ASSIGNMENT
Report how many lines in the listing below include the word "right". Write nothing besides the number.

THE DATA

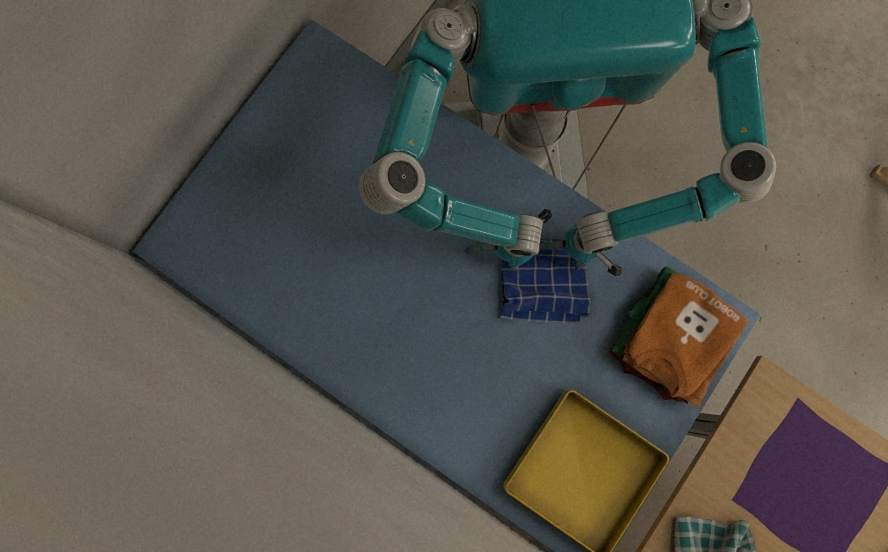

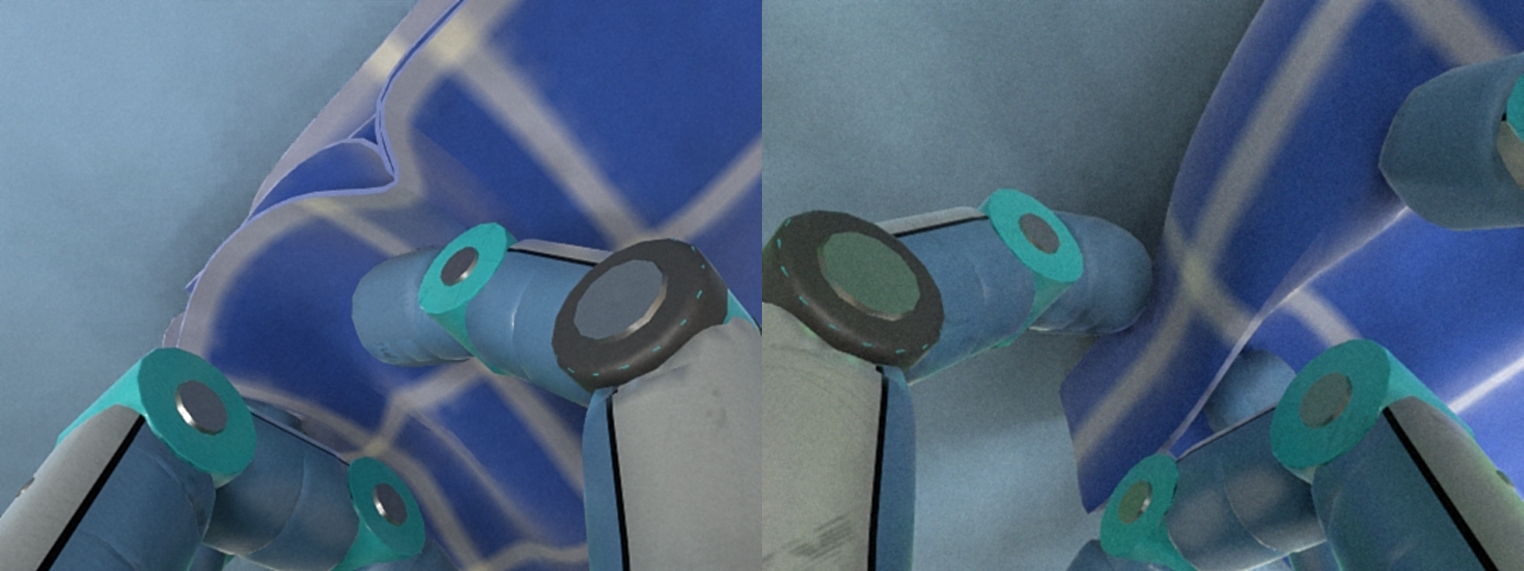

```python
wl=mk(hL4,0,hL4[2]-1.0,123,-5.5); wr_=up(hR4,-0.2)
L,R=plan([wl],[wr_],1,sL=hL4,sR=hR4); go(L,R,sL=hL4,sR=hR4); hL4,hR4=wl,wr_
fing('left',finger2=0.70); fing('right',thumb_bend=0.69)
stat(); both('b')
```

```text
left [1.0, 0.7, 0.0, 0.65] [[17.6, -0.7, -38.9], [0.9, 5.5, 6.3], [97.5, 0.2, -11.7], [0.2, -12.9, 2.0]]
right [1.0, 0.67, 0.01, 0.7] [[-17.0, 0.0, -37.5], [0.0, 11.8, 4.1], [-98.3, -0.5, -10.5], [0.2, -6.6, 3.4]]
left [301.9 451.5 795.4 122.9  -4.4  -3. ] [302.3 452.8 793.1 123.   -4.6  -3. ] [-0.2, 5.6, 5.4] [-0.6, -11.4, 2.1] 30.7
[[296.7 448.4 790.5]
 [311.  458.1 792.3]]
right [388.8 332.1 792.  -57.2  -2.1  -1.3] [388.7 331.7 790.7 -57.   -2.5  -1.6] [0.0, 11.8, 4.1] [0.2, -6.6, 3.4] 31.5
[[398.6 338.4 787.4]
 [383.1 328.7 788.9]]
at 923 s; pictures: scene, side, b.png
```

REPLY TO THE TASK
3